Borussia: Roman Weidenfeller; Łukasz Piszczek, Felipe Santana, Mats Hummels, Marcel Schmelzer; Sven Bender, Sebastian Kehl, Jakub Błaszczykowski (80. Moritz Leitner), Mario Goetze, Marco Reus (90+1. Julian Schieber); Robert Lewandowski.

  

W drugim spotkaniu dnia mieliśmy prawdziwy klasyk. Real Madryt na Santiago Bernabeu podejmował Manchester United. Obie marki są u boku FC Barcelony najbardziej rozpoznawanymi zespołami na świecie, a ich konfrontacje przyciągają przed telewizory miliony fanów futbolu. Tym razem było podobnie, a ich pierwsze starcie zakończyło się wynikiem remisowym 1:1.

Mecz w Madrycie rozpoczął się od zdecydowanych ataków gospodarzy, którzy raz po raz sprawdzali dyspozycję golkipera "Czerwonych Diabłów". Najbliżej zdobycia bramki w 6. minucie był Coentrao, którego uderzenie zatrzymało się na słupku.

Gdy wydawało się, że bramka dla "Królewskich" to kwestia czasu, to dość niespodziewanie wynik tego spotkania otworzył wicemistrz Anglii. W 20. minucie rzut rożny na gola zamienił Welbeck, który wykorzystał bierną postawę, pilnującego go Ramosa.

Manchester długo prowadzeniem się nie nacieszył, bo już w 30. minucie na 1:1 wyrównał Ronaldo. Portugalczyk wystrzelił w powietrze do dośrodkowania Di Marii i precyzyjnym strzałem pokonał bramkarza United. Trzeba przyznać, że bramki w takim stylu potrafili zdobywać tylko on.

Do końca pierwszej połowy stroną przeważającą byli zawodnicy Mourinho, ale nie potrafili zdobyć gola, który dawałby im prowadzenie w tym meczu.

Tuż przed przerwą w polu karnym "Czerwonych Diabłów" mieliśmy małą kontrowersję, kiedy to Jones powalił bez pardonu na murawę Di Marię, ale sędzia Felix Brych faulu Anglika się nie dopatrzył.

Drugie 45. minut także należało głównie do gospodarzy, ale w wybornej formie był De Gea, który w znakomitym stylu wybronił groźny strzał Coentrao. Seria niewykorzystanych sytuacji dla Realu mogła się zemścić w 72. minucie, kiedy to dwukrotnie o krok od zdobycia gola był van Persie. Drugi strzał Holendra został wybity przez Alonso z linii bramkowej.

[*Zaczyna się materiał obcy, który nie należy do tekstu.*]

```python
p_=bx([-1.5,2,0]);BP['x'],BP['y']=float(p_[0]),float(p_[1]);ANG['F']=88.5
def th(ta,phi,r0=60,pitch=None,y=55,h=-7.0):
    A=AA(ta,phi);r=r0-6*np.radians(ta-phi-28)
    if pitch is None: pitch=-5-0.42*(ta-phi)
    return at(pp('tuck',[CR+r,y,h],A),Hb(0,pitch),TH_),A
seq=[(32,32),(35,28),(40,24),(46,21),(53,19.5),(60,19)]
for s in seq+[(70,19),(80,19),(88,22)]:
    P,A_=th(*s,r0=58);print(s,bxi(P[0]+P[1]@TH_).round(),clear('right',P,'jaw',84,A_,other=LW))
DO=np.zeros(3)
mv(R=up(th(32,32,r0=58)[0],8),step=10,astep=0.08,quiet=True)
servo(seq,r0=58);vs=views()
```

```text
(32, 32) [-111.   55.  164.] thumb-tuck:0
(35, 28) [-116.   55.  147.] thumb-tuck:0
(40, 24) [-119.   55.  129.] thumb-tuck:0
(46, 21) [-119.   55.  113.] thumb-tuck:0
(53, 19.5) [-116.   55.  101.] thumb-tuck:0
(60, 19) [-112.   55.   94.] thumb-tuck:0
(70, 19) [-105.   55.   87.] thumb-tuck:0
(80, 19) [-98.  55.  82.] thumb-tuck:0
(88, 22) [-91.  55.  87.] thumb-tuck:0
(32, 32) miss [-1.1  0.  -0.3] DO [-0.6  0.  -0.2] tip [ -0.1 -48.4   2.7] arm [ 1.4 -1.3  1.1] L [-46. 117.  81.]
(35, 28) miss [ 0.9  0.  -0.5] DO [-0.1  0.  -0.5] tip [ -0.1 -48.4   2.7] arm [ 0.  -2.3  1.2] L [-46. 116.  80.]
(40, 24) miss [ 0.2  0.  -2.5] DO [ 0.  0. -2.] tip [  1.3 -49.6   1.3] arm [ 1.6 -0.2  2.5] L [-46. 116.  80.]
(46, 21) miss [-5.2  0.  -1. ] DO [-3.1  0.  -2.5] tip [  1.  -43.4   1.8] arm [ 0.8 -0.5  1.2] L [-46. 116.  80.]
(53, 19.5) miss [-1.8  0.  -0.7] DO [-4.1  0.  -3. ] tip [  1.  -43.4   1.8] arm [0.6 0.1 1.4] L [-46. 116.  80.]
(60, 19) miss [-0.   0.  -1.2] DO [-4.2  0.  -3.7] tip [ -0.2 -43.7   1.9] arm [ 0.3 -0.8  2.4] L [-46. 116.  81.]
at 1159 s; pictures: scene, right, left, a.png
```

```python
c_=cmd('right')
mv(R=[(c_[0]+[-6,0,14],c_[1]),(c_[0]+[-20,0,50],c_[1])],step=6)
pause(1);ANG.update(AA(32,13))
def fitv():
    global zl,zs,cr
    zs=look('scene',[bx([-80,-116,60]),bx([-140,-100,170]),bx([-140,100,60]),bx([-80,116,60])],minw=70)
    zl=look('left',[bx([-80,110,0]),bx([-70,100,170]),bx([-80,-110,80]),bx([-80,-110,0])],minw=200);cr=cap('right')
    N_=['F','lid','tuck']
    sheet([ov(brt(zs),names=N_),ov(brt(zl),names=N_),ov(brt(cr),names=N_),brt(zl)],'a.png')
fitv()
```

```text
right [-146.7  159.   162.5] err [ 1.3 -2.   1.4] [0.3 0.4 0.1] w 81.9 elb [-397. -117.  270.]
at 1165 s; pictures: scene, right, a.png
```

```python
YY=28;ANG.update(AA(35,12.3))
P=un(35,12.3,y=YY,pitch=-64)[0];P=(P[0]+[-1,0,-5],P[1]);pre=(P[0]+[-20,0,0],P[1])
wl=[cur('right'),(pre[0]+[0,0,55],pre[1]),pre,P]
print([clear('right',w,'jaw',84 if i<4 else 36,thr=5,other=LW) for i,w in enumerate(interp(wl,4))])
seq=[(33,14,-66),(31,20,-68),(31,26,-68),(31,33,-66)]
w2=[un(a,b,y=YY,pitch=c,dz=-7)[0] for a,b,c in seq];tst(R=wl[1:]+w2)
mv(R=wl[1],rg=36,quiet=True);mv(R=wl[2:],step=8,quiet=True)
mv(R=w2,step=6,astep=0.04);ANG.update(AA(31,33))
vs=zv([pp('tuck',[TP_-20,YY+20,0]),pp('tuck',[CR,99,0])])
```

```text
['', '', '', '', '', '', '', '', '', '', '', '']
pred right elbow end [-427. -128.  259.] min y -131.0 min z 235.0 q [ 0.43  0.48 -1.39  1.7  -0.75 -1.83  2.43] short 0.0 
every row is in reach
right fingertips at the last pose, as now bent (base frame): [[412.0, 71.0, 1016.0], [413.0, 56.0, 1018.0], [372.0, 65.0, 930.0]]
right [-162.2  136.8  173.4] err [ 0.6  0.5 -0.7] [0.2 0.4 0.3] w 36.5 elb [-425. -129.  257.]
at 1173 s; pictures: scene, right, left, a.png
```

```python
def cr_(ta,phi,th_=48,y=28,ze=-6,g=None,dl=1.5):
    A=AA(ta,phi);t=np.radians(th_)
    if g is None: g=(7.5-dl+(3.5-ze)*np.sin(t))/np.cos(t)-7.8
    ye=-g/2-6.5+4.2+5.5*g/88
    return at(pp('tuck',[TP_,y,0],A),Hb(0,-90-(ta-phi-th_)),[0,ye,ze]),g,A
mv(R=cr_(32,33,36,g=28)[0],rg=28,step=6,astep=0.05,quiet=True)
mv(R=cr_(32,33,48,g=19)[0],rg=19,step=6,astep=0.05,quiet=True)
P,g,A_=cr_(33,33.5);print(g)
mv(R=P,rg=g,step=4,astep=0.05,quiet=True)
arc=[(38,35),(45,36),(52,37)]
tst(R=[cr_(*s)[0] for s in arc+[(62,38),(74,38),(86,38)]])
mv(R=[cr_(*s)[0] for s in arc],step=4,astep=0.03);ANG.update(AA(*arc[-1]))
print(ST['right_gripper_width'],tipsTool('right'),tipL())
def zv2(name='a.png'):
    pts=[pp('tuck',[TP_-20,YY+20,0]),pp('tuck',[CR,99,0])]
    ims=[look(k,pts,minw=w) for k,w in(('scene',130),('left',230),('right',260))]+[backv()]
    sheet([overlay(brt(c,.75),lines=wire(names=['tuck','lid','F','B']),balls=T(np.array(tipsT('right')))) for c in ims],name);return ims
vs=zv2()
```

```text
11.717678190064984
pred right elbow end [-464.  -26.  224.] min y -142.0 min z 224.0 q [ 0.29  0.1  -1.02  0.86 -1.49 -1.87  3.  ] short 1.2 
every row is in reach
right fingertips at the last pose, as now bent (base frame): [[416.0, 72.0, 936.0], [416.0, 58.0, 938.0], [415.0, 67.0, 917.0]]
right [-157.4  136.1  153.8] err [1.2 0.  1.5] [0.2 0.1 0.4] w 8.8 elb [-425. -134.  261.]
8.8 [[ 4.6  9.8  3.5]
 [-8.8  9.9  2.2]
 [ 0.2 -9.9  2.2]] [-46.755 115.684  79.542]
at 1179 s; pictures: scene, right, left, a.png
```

Zdeterminowani "Królewscy" do samego końca szukali zwycięskiej bramki, ale wynik na Santiago Bernabeu nie uległ już zmianie. Faworytem do awansu wydają się być na chwilę obecną podopieczni sir Alexa Fergusona, którzy na własnym obiekcie spiszą się na pewno lepiej niż w tym spotkaniu. Ciekawie także zapowiada się powitanie przez kibiców na Old Trafford, Cristiano Ronaldo. Portugalczyk zapewne zostanie nagrodzony brawami, jak np. David Beckham, bo raczej gwizdów, jakie zbiera Luis Suarez nie otrzyma.

Real Madryt - Manchester United 1:1

[Cristiano Ronaldo (30.) - Danny Welbeck (20.)]

Real: Diego Lopez; Alvaro Arbeloa, Raphael Varane, Sergio Ramos, Fabio Coentrao; Sami Khedira, Xabi Alonso (83. Pepe); Angel Di Maria (75. Luka Modrić), Mesut Oezil, Cristiano Ronaldo; Karim Benzema (60. Gonzalo Higuain).

Manchester: David De Gea; Rafael, Jonny Evans, Rio Ferdinand, Patrice Evra; Phil Jones, Shinji Kagawa (64. Ryan Giggs), Michael Carrick; Danny Welbeck (73. Antonio Valencia), Wayne Rooney (83. Anderson), Robin van Persie.